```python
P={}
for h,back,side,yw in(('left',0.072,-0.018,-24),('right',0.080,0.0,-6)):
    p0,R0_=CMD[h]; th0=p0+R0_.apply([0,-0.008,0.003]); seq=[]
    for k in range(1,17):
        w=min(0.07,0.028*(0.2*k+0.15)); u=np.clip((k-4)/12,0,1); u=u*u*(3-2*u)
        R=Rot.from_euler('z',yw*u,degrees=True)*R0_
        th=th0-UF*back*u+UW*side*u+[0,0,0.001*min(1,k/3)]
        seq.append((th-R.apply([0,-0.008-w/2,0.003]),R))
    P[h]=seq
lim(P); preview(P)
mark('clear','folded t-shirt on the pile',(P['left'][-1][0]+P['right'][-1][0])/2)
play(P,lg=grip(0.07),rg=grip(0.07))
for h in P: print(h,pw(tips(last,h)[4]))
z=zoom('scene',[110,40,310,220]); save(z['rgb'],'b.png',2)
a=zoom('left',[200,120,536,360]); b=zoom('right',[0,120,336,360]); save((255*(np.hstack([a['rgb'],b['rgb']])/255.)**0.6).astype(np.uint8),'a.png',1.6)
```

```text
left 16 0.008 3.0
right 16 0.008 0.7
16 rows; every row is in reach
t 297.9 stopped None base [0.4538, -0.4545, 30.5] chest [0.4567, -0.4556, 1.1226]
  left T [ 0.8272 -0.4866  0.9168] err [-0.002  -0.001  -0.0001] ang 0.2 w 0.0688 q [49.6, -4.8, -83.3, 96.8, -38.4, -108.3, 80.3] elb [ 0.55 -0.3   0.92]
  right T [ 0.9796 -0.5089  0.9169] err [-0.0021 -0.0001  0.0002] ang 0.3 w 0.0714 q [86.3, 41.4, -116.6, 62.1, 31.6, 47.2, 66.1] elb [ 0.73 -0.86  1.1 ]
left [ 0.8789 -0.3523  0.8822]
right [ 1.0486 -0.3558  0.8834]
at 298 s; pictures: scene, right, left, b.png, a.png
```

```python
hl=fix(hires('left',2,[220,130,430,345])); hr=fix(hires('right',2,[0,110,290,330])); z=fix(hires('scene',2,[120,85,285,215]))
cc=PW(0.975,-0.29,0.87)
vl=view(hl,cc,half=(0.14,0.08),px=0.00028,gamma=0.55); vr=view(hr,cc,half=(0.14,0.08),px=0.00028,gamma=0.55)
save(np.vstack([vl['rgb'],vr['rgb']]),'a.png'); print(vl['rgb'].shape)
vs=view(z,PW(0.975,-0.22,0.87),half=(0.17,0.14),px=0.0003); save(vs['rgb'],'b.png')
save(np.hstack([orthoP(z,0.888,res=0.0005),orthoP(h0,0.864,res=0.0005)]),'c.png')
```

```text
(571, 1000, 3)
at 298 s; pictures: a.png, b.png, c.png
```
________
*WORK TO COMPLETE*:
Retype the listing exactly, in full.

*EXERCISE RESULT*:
```python
P={}
for h,back,side,yw in(('left',0.072,-0.018,-24),('right',0.080,0.0,-6)):
    p0,R0_=CMD[h]; th0=p0+R0_.apply([0,-0.008,0.003]); seq=[]
    for k in range(1,17):
        w=min(0.07,0.028*(0.2*k+0.15)); u=np.clip((k-4)/12,0,1); u=u*u*(3-2*u)
        R=Rot.from_euler('z',yw*u,degrees=True)*R0_
        th=th0-UF*back*u+UW*side*u+[0,0,0.001*min(1,k/3)]
        seq.append((th-R.apply([0,-0.008-w/2,0.003]),R))
    P[h]=seq
lim(P); preview(P)
mark('clear','folded t-shirt on the pile',(P['left'][-1][0]+P['right'][-1][0])/2)
play(P,lg=grip(0.07),rg=grip(0.07))
for h in P: print(h,pw(tips(last,h)[4]))
z=zoom('scene',[110,40,310,220]); save(z['rgb'],'b.png',2)
a=zoom('left',[200,120,536,360]); b=zoom('right',[0,120,336,360]); save((255*(np.hstack([a['rgb'],b['rgb']])/255.)**0.6).astype(np.uint8),'a.png',1.6)
```

```text
left 16 0.008 3.0
right 16 0.008 0.7
16 rows; every row is in reach
t 297.9 stopped None base [0.4538, -0.4545, 30.5] chest [0.4567, -0.4556, 1.1226]
  left T [ 0.8272 -0.4866  0.9168] err [-0.002  -0.001  -0.0001] ang 0.2 w 0.0688 q [49.6, -4.8, -83.3, 96.8, -38.4, -108.3, 80.3] elb [ 0.55 -0.3   0.92]
  right T [ 0.9796 -0.5089  0.9169] err [-0.0021 -0.0001  0.0002] ang 0.3 w 0.0714 q [86.3, 41.4, -116.6, 62.1, 31.6, 47.2, 66.1] elb [ 0.73 -0.86  1.1 ]
left [ 0.8789 -0.3523  0.8822]
right [ 1.0486 -0.3558  0.8834]
at 298 s; pictures: scene, right, left, b.png, a.png
```

```python
hl=fix(hires('left',2,[220,130,430,345])); hr=fix(hires('right',2,[0,110,290,330])); z=fix(hires('scene',2,[120,85,285,215]))
cc=PW(0.975,-0.29,0.87)
vl=view(hl,cc,half=(0.14,0.08),px=0.00028,gamma=0.55); vr=view(hr,cc,half=(0.14,0.08),px=0.00028,gamma=0.55)
save(np.vstack([vl['rgb'],vr['rgb']]),'a.png'); print(vl['rgb'].shape)
vs=view(z,PW(0.975,-0.22,0.87),half=(0.17,0.14),px=0.0003); save(vs['rgb'],'b.png')
save(np.hstack([orthoP(z,0.888,res=0.0005),orthoP(h0,0.864,res=0.0005)]),'c.png')
```

```text
(571, 1000, 3)
at 298 s; pictures: a.png, b.png, c.png
```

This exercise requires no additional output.